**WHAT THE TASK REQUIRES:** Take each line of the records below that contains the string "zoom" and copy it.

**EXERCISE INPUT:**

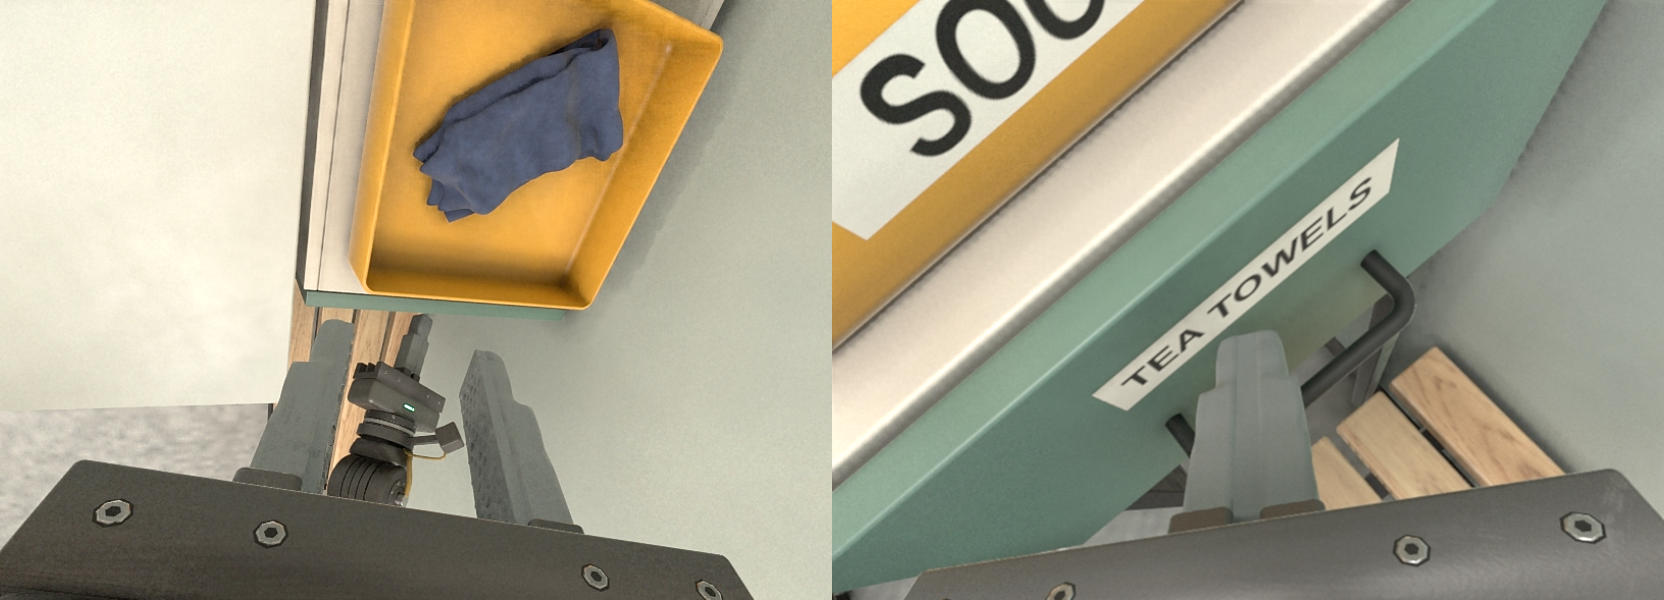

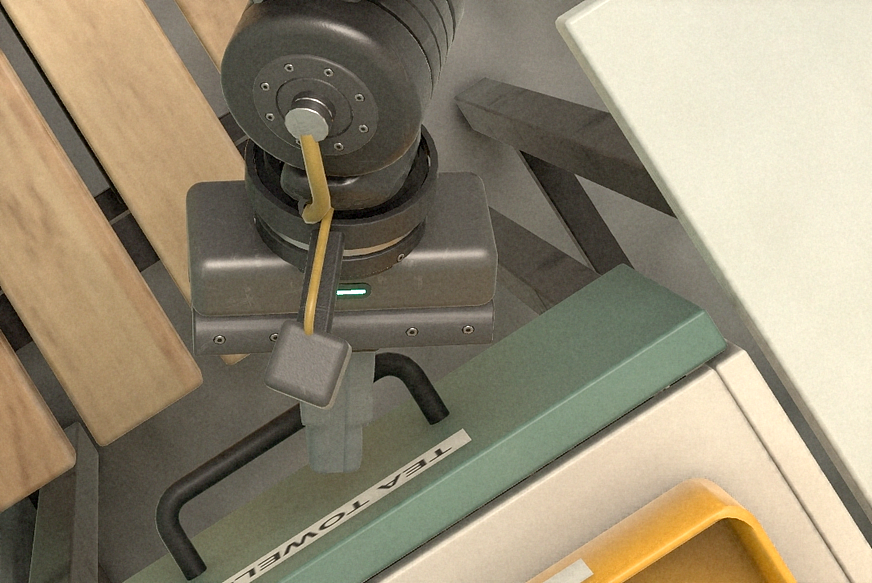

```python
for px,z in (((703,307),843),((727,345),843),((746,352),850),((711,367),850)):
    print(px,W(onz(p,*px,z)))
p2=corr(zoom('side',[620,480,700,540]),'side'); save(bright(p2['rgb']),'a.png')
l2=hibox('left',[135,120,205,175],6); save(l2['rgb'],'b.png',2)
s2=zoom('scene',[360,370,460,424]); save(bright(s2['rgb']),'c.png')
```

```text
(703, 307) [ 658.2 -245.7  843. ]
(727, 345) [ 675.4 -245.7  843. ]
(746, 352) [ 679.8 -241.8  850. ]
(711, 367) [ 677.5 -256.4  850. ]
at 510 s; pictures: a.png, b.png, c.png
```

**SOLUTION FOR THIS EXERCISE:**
p2=corr(zoom('side',[620,480,700,540]),'side'); save(bright(p2['rgb']),'a.png')
s2=zoom('scene',[360,370,460,424]); save(bright(s2['rgb']),'c.png')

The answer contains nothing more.